Chi invece ascolta e non mette in pratica, è simile a un uomo che ha costruito una casa sulla terra, senza fondamenta. Il fiume la investì e subito crollò; e la distruzione di quella casa fu grande».

* Per i farisei e gli scribi un’azione è buona se concorda con la legge; ma Gesù la dice buona se essa procede da un intimo buono. Il cuore è sede e sorgente dei pensieri, dei desideri e dei sentimenti, delle parole, delle opere, buoni o cattivi che siano; esso è la sede della scelta morale. Ma quando è buono il cuore?

 

Spunti di Riflessione

La sovrabbondanza della grazia di Dio
Per S. Paolo, la sua conversione, la sua vocazione ed elezione costituiscono un esempio dell’opera redentiva di Gesù Cristo. Egli apparteneva al numero dei perduti, di coloro cioè che giustamente erano incorsi nell’ira di Dio; anzi eccelleva fra questi: primo era lui. Certamente il suo debito è ora estinto, ma rimane in lui motivo costante di umiltà e di riconoscenza. Egli è consapevole della sua piena dipendenza da Dio, come pure della sua infinita misericordia, che lo ha chiamato ed eletto apostolo nonostante il suo furore contro Cristo e tutte le sue persecuzioni contro i discepoli di Cristo. Perciò Paolo si definisce «il minimo degli apostoli, neppur degno di essere chiamato apostolo, poiché ha perseguitato la Chiesa di Dio» (1Cor 15,9), «l’infimo fra tutti i santi» (Ef 3,8).

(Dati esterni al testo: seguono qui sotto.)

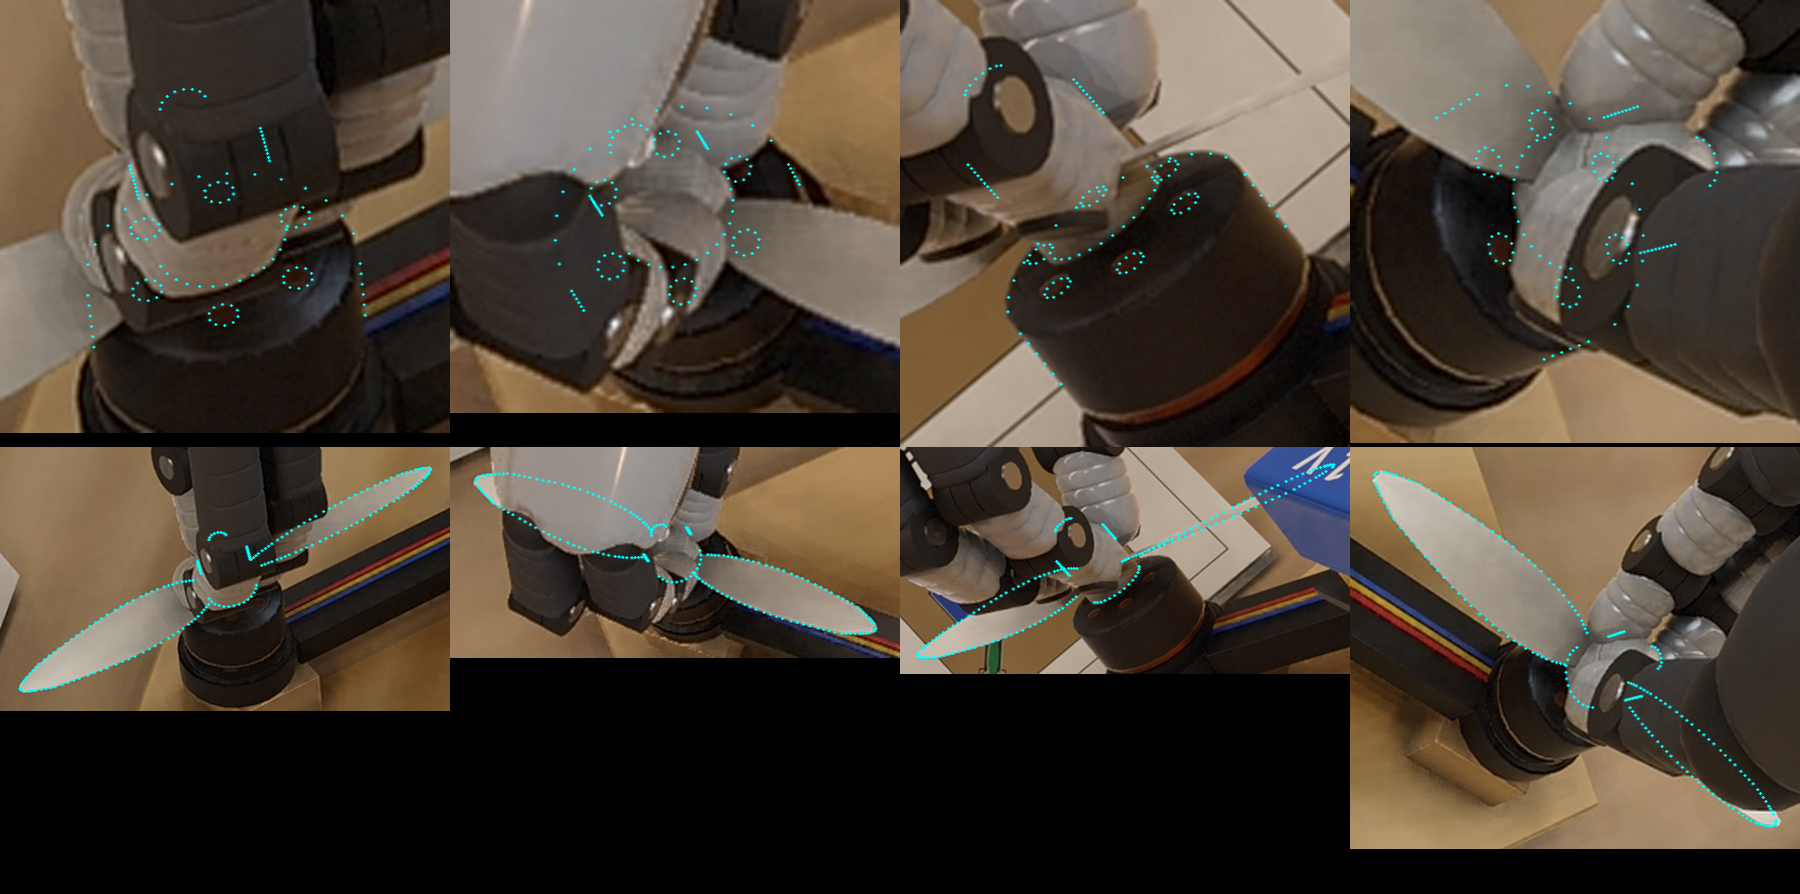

Egli ha perciò conosciuto la sovrabbondanza della grazia di Dio. E quanto più penetra in questo incomprensibile amore e in questa ineffabile benevolenza, tanto più cresce in umiltà davanti a Dio e si fa grande la sua riconoscenza.

Dal cuore
Parole e azioni che escono dall’uomo, permettono di riconoscere il suo intimo, esse rivelano il cuore dell’uomo così come i frutti permettono di riconoscere la qualità e la natura di un albero. Uno spino non porta fichi come frutti.
Il cuore che nell’uomo è la sede delle decisioni morali e religiose è paragonato a un tesoro. Da questo nocciolo della personalità dipende se le parole e le azioni sono buone o cattive, se tutto l’uomo è buono o cattivo. Il discepolo di Gesù, chiamato a essere luce per gli altri, deve avere un cuore che sovrabbondi di ogni bene. Questo sovrabbondare si manifesta poi nelle parole e nelle azioni. Il presupposto per essere apostolo cristiano è una coscienza retta.

 

La Parola per me, Oggi

Gesù ci chiede di produrre buoni frutti, perché sa da che albero proveniamo, sa di che vite noi siamo i tralci. Gesù sa che noi possiamo produrre buoni frutti, se viviamo la sua vita.

 

La Parola si fa Preghiera

Apri i miei occhi, Signore, perché io riconosca che senza di te non so produrre altro che frutti cattivi. Crea in me un cuore nuovo, dal quale poter trarre per i miei fratelli il prezioso tesoro della tua misericordia.